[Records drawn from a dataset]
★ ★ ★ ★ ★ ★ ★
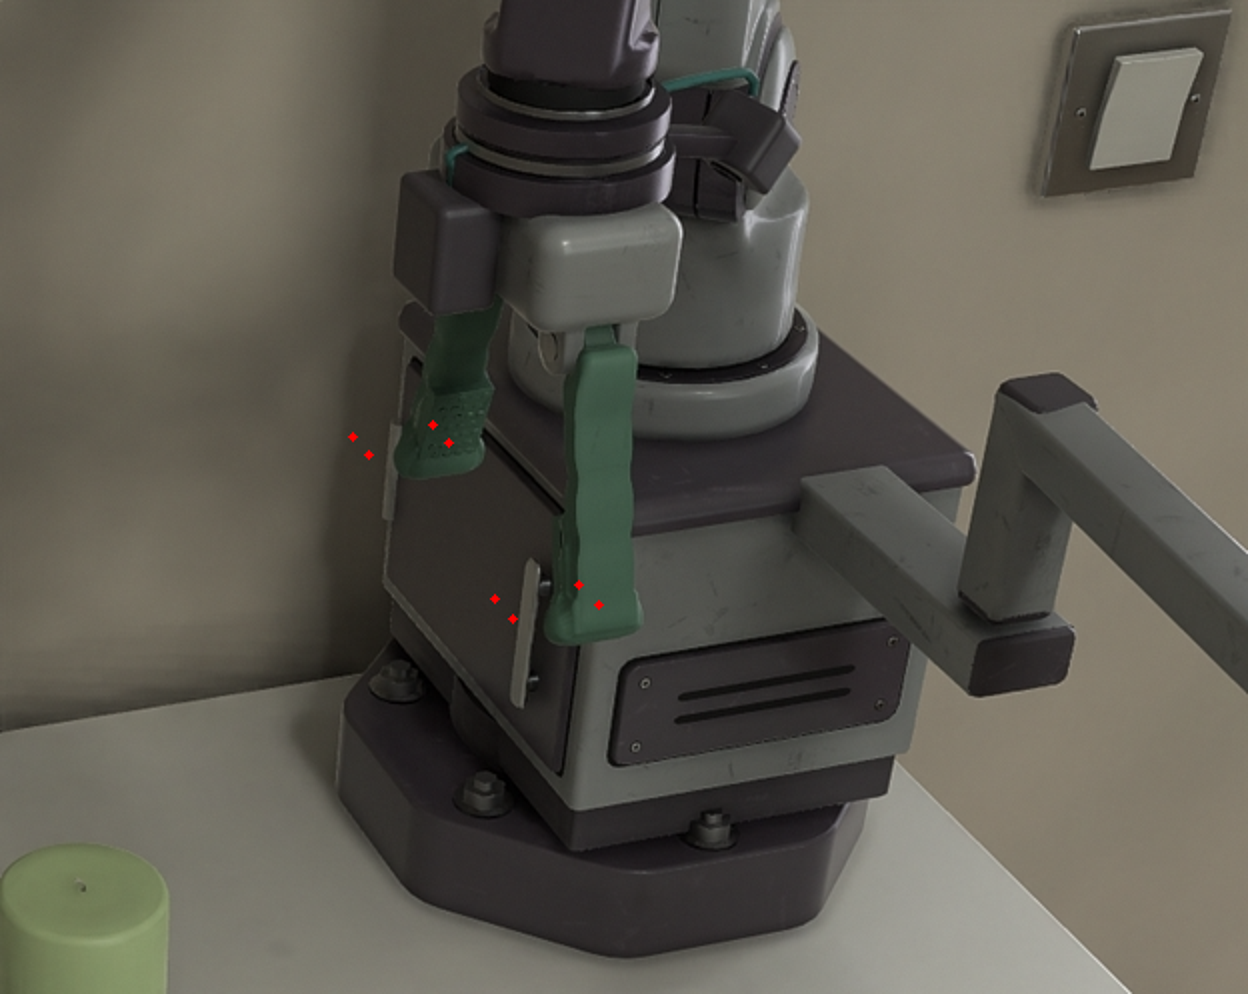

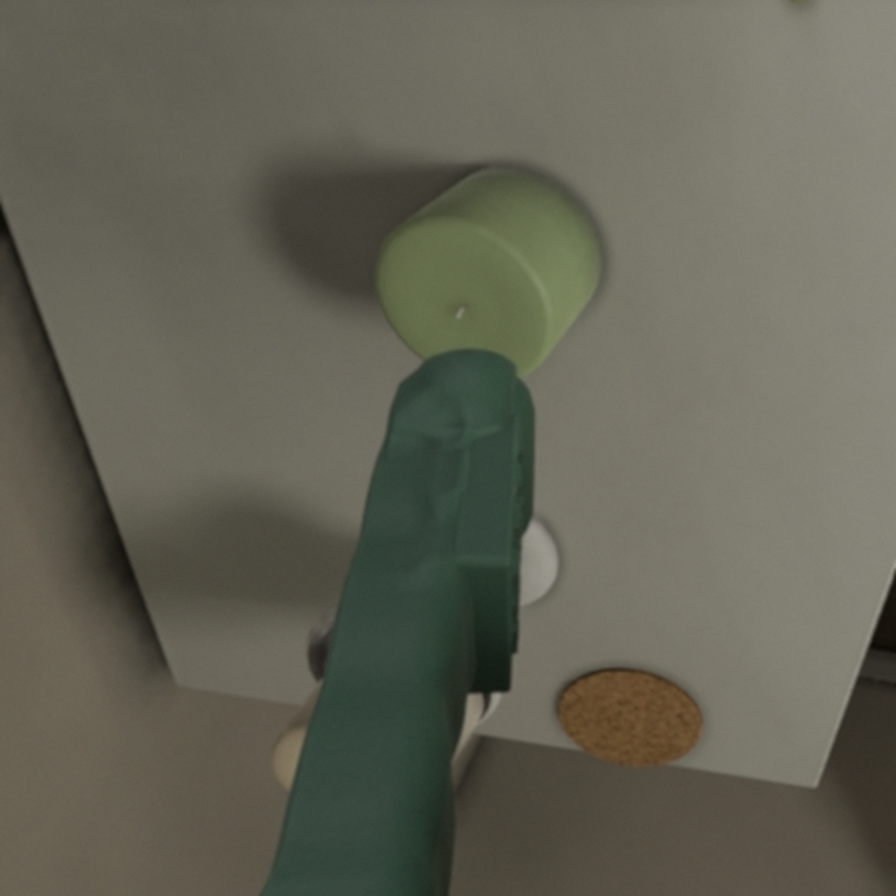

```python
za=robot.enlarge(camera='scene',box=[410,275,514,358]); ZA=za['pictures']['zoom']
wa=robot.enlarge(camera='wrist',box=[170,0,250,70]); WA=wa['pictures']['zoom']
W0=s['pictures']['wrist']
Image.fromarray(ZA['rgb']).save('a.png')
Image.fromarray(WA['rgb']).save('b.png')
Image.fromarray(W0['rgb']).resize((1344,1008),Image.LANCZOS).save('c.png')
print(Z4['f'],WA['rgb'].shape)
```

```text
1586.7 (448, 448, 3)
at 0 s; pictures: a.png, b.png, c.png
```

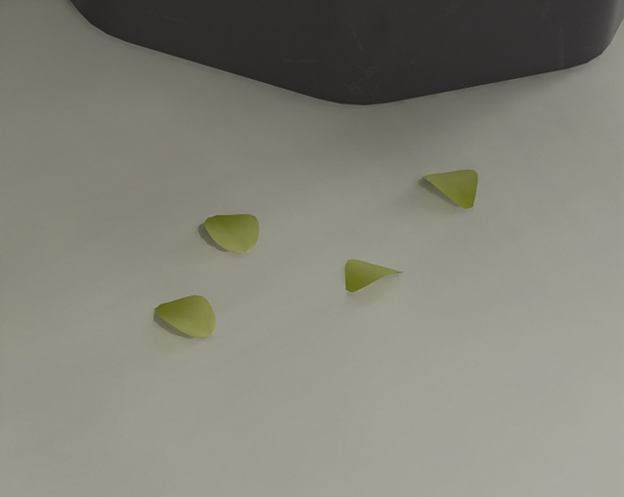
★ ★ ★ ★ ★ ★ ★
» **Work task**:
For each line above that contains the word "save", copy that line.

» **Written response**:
Image.fromarray(ZA['rgb']).save('a.png')
Image.fromarray(WA['rgb']).save('b.png')
Image.fromarray(W0['rgb']).resize((1344,1008),Image.LANCZOS).save('c.png')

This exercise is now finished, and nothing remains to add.